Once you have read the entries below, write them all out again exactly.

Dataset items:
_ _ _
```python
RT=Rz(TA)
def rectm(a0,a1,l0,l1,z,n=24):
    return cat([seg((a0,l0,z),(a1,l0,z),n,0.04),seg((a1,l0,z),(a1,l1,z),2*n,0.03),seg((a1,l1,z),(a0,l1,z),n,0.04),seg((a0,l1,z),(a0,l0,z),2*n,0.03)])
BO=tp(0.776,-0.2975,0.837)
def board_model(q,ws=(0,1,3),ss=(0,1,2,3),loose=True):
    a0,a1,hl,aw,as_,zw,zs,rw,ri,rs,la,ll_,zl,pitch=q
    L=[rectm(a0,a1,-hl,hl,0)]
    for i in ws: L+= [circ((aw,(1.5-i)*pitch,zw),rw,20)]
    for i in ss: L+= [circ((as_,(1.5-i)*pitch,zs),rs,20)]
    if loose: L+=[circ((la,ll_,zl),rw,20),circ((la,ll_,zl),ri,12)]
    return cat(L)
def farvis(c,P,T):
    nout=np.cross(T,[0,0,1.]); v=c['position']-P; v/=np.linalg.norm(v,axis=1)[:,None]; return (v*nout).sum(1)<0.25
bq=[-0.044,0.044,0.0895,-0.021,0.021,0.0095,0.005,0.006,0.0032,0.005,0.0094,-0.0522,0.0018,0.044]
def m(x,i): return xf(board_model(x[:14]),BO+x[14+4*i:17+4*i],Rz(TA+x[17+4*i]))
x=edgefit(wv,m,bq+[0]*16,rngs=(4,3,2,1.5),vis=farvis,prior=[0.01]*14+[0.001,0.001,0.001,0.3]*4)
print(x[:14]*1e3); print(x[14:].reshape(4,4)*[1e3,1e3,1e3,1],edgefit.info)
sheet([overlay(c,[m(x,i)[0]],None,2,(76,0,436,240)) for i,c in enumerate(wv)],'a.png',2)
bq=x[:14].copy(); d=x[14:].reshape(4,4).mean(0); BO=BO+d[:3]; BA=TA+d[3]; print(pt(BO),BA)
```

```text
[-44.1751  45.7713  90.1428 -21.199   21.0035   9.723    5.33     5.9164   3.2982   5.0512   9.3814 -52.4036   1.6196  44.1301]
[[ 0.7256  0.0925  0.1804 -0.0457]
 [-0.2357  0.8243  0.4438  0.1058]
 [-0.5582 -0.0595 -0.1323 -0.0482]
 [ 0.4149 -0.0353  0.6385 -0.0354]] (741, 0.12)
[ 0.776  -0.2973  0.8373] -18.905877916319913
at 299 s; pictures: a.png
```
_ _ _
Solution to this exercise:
```python
RT=Rz(TA)
def rectm(a0,a1,l0,l1,z,n=24):
    return cat([seg((a0,l0,z),(a1,l0,z),n,0.04),seg((a1,l0,z),(a1,l1,z),2*n,0.03),seg((a1,l1,z),(a0,l1,z),n,0.04),seg((a0,l1,z),(a0,l0,z),2*n,0.03)])
BO=tp(0.776,-0.2975,0.837)
def board_model(q,ws=(0,1,3),ss=(0,1,2,3),loose=True):
    a0,a1,hl,aw,as_,zw,zs,rw,ri,rs,la,ll_,zl,pitch=q
    L=[rectm(a0,a1,-hl,hl,0)]
    for i in ws: L+= [circ((aw,(1.5-i)*pitch,zw),rw,20)]
    for i in ss: L+= [circ((as_,(1.5-i)*pitch,zs),rs,20)]
    if loose: L+=[circ((la,ll_,zl),rw,20),circ((la,ll_,zl),ri,12)]
    return cat(L)
def farvis(c,P,T):
    nout=np.cross(T,[0,0,1.]); v=c['position']-P; v/=np.linalg.norm(v,axis=1)[:,None]; return (v*nout).sum(1)<0.25
bq=[-0.044,0.044,0.0895,-0.021,0.021,0.0095,0.005,0.006,0.0032,0.005,0.0094,-0.0522,0.0018,0.044]
def m(x,i): return xf(board_model(x[:14]),BO+x[14+4*i:17+4*i],Rz(TA+x[17+4*i]))
x=edgefit(wv,m,bq+[0]*16,rngs=(4,3,2,1.5),vis=farvis,prior=[0.01]*14+[0.001,0.001,0.001,0.3]*4)
print(x[:14]*1e3); print(x[14:].reshape(4,4)*[1e3,1e3,1e3,1],edgefit.info)
sheet([overlay(c,[m(x,i)[0]],None,2,(76,0,436,240)) for i,c in enumerate(wv)],'a.png',2)
bq=x[:14].copy(); d=x[14:].reshape(4,4).mean(0); BO=BO+d[:3]; BA=TA+d[3]; print(pt(BO),BA)
```

```text
[-44.1751  45.7713  90.1428 -21.199   21.0035   9.723    5.33     5.9164   3.2982   5.0512   9.3814 -52.4036   1.6196  44.1301]
[[ 0.7256  0.0925  0.1804 -0.0457]
 [-0.2357  0.8243  0.4438  0.1058]
 [-0.5582 -0.0595 -0.1323 -0.0482]
 [ 0.4149 -0.0353  0.6385 -0.0354]] (741, 0.12)
[ 0.776  -0.2973  0.8373] -18.905877916319913
at 299 s; pictures: a.png
```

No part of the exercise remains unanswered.